Cancer is vicious. In 2025, it is expected to cause more than 618,000 U.S. deaths — nearly twice the combined populations of Merced and Modesto. Each year, almost half of this nation, young and old, is touched by the disease through personal diagnosis or an afflicted loved one.

Jeff Yoshimi joined the 50% when his wife, Sandy, learned she had breast cancer. The blighted cells had spread to some lymph nodes.

Alongside Sandy during one of many overnight hospital stays, Yoshimi drifted in and out of sleep, sifting through ideas drawn from his profession and passions: a Ph.D. in philosophy, research into how people perceive and experience the world and expertise with clarifying tough-to-grasp concepts by visualizing them in game-like ways.

How could he, a UC Merced cognitive science professor, take the fight to a horrible disease?

Suddenly, the pieces in his head snapped into place. Yoshimi grabbed his laptop, went across the street to an all-night coffee shop and began to type. Cancer, he knew, can be curable, but it takes so many forms and changes guises so often that it is incredibly tough to fend off. But what if the brainpower available to cancer research was increased exponentially? What if that power came from millions of minds that love to unravel mysteries, mash buttons and obliterate bad guys?

What if, Yoshimi thought, we scaled up the cancer battle with a suite of truly awesome video games? From that first flash in 2013 and over 11 years, he expanded the idea into a compelling action plan and put it in a book. “Gaming Cancer,” published by MIT Press. In it, he asserts that gamified citizen science, teamed with the soaring potential of artificial intelligence, can help power significant advances in cancer research.

Jeff Yoshimi and the book Gaming Cancer
UC Merced Professor Jeff Yoshimi says in "Gaming Cancer" that the human computing power of millions of players could boost clinical science.

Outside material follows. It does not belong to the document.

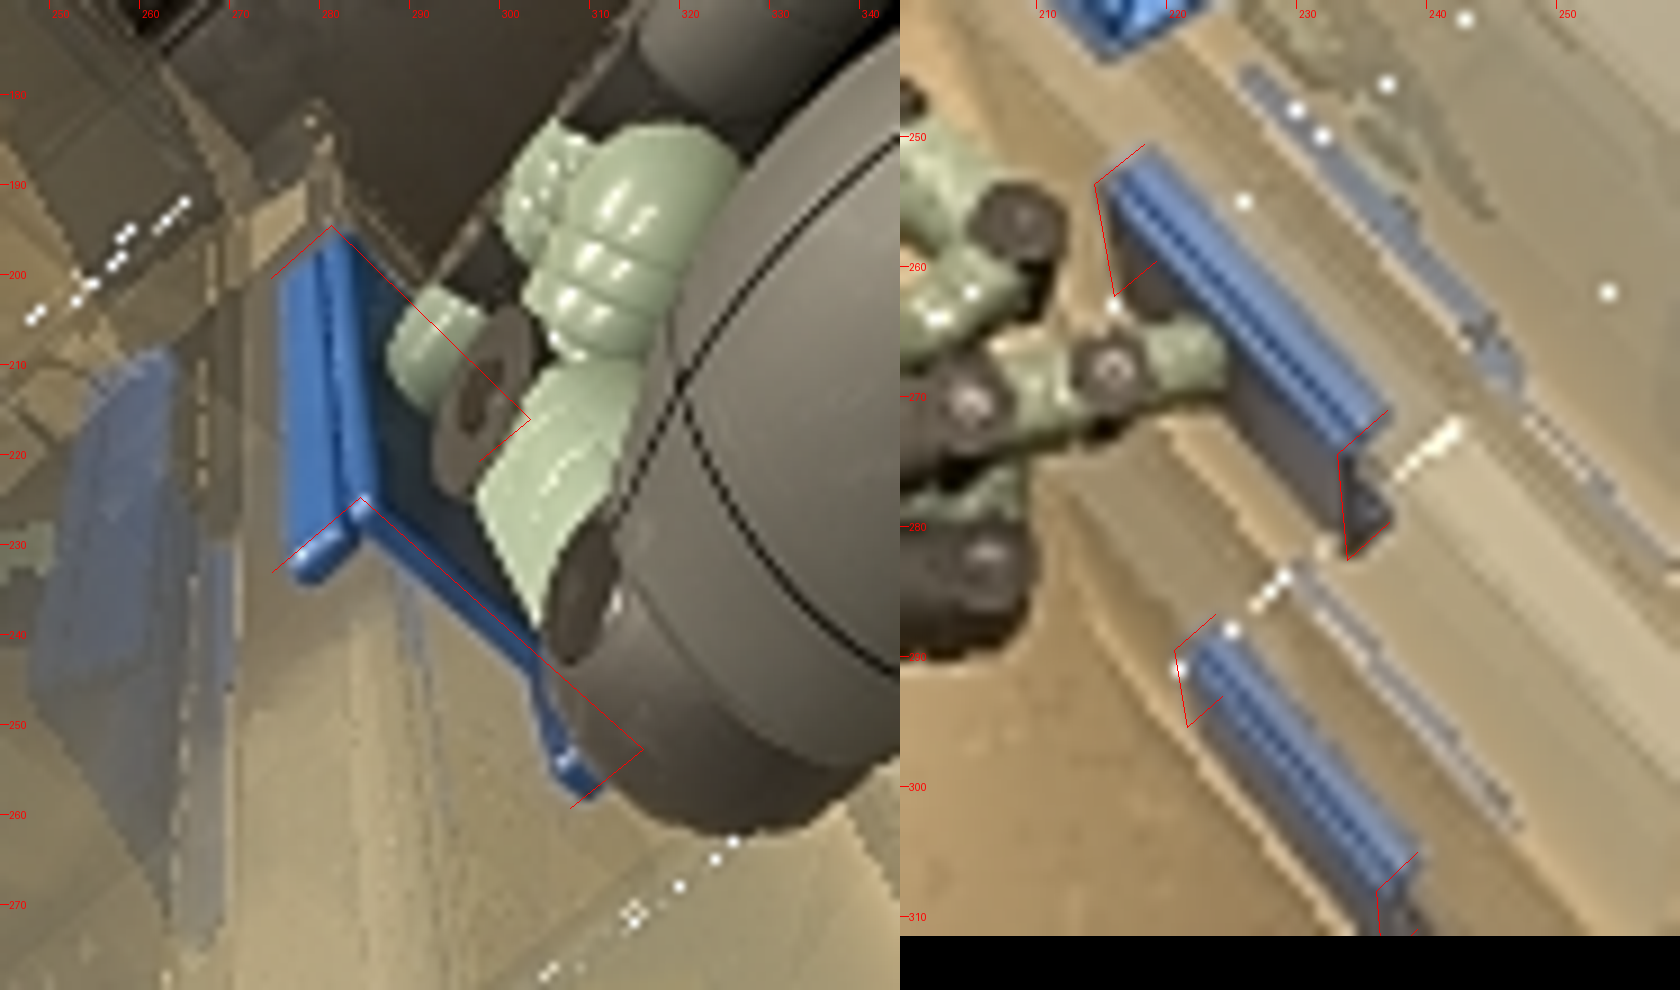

Sandy Yoshimi is alive and well today after enduring a grueling journey of surgery, chemo, radiation and pills. Cancer, however, was not done with the family. Sandy Yoshimi’s sister died from colon cancer not long after Jeff Yoshimi started writing the book. In 2023, bile duct cancer took the life of Sandy’s father.

“Much of this book was written in cancer wards and chemo rooms,” Yoshimi says in the first chapter.

The book’s subtitle describes the goal: “How Building and Playing Video Games Can Accelerate Scientific Discovery.” With a breezy writing style, Yoshimi walks readers through not just how it can be done but why it should be done.

“Scientific problems associated with cancer are messy and complex,” he wrote, “but in some cases they have core logic that can be presented in a game context with its simplified rules.”

Citizen science games are out there, though on a far smaller scale than what Yoshimi lays out in the book. One example: “Foldit” makes a video game out of how proteins restructure themselves. Outcomes from this “protein folding” game can help scientists understand cellular mutation and runaway replication of diseased tissue. It can help perfect therapeutic drugs.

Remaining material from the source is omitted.